ABSTRACT
Chapters 4 and 5 touched on the tension in contemporary industrialized societies between the Enlightenment, or turn to reason, and its disenchantment of the world, or loss of spirituality, meaning, a higher realm. As Charles Taylor (1989, p413) suggests, Enlightenment and Romanticism are still in battle today as the ‘struggle between the technologically and the ecologically oriented’. It would appear that a rather base form of Enlightenment is winning this battle, in the form of instrumentalism. Marx (1965, p72) presciently foresaw the fetishism of commodities, the way in which capitalism encourages us to treat people as things and value ourselves by the goods and services we can acquire (see also Taylor, 1989, p500). The ‘end of history’ (Fukuyama, 1992) is one label given to the global spread of capitalist production and neo-liberal ideologies, trumpeted in the transformation of formerly communist economies and the success story of the ‘Asian dragons’ and their expanding middle classes. A mass of information and cultural production saturates our daily lives and seeps into our psyches, commodifying our subjectivities and social relations, as Naomi Klein (2000) argues in No Logo. She links the spread of multinational capitalist production throughout the world with its colonization of public spaces (schools, streetscapes, cultural performances), so that we identify
ourselves through our consumption of particular brand names.
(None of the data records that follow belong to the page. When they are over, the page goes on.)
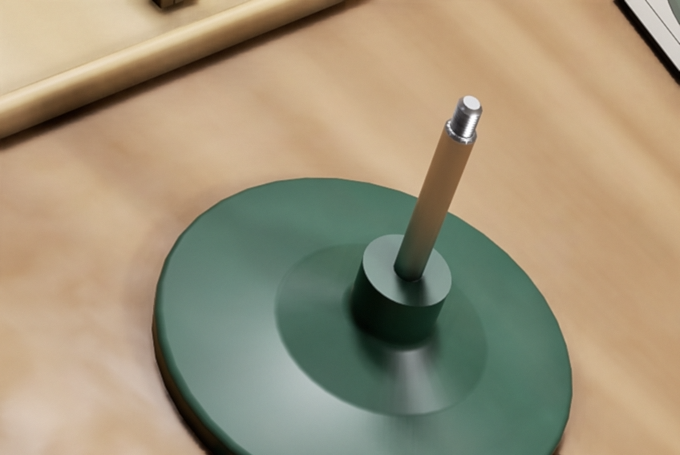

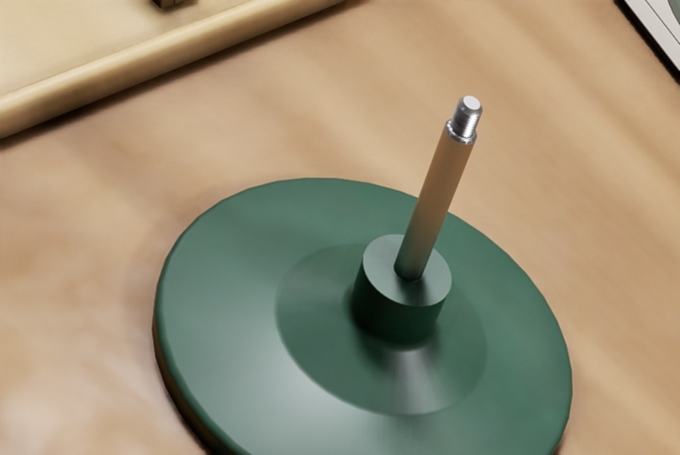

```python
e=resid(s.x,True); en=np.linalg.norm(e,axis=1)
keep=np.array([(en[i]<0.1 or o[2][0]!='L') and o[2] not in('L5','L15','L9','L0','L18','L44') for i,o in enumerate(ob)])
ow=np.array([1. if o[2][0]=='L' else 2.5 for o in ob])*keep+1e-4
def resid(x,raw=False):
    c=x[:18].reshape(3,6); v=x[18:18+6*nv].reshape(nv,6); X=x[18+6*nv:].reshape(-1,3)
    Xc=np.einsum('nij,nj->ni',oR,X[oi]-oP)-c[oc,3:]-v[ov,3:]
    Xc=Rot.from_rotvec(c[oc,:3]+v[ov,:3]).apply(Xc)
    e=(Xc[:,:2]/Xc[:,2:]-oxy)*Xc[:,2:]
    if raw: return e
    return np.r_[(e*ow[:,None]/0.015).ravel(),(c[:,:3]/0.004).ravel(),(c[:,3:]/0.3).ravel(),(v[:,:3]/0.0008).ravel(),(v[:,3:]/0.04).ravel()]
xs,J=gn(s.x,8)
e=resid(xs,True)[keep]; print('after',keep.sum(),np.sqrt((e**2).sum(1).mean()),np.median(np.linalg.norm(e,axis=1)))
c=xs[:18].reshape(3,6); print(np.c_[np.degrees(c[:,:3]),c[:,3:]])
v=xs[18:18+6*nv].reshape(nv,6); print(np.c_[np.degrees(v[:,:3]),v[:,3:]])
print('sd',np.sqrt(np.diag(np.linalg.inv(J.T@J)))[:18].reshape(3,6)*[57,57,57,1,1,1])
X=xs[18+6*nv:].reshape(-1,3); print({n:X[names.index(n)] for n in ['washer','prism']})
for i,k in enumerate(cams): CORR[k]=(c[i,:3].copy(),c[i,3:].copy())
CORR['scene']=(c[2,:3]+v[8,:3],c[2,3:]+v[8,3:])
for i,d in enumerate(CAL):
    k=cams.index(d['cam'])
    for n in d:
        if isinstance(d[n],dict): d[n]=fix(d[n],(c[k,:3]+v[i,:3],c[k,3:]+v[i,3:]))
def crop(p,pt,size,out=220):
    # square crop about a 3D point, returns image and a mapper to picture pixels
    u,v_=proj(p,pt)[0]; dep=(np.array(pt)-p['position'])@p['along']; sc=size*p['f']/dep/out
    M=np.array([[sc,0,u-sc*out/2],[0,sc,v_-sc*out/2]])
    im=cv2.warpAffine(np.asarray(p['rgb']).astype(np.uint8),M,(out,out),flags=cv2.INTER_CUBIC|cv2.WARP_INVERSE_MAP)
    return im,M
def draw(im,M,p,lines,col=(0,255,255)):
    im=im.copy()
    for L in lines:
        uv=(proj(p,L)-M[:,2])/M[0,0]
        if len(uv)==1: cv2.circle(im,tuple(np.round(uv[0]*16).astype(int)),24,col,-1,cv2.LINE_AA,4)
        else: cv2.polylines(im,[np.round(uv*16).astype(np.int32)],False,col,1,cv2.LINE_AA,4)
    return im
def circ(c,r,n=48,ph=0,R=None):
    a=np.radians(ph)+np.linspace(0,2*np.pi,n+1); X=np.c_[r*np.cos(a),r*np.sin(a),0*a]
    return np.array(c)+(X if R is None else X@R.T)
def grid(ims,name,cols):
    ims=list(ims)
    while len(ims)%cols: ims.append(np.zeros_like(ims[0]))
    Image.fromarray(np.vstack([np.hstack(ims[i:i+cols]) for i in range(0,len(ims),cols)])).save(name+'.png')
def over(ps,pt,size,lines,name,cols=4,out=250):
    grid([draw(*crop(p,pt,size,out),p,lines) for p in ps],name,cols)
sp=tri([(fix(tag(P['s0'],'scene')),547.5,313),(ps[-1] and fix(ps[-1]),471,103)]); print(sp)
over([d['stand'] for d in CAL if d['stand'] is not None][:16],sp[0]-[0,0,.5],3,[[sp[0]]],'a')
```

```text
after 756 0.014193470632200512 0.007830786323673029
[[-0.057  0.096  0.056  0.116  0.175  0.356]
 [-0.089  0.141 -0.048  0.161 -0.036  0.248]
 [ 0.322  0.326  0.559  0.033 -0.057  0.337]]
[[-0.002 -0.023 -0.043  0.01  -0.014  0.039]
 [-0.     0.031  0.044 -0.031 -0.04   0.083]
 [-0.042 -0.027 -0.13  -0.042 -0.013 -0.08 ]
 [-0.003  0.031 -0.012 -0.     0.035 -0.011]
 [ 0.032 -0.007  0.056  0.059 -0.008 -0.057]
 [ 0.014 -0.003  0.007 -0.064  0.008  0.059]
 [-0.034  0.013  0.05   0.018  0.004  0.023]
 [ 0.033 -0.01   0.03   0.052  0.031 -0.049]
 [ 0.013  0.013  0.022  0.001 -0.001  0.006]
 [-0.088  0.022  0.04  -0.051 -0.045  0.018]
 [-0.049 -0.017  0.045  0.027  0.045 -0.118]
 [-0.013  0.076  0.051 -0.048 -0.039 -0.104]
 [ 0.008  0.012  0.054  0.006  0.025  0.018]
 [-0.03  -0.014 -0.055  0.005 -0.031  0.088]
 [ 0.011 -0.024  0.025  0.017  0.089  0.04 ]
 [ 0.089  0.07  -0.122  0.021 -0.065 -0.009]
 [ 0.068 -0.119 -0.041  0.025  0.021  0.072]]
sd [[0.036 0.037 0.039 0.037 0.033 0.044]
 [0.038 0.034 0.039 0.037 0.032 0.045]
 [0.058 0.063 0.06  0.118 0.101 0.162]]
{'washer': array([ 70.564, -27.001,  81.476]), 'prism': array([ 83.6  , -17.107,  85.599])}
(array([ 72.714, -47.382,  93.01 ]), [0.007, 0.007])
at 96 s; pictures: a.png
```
We become Branded, as Quart (2003) discusses for teenagers in the US. ‘(B)y adulthood the average American can identify 1000 corporate logos, which they began to recognize at the age of six months, but only ten plants’ (Kilbourne, 2003, p7). Commodification is expressed in the increased requirements of a good life: a second colour television set was felt necessary by 10 per cent of respondents in a Roper poll in 1975 and 28 per cent in 1991; the importance of a lot of money increased from 38 per cent to 55 per cent, while that of a happy marriage declined from 84 per cent to 77 per cent (Hochschild, 2003, p144).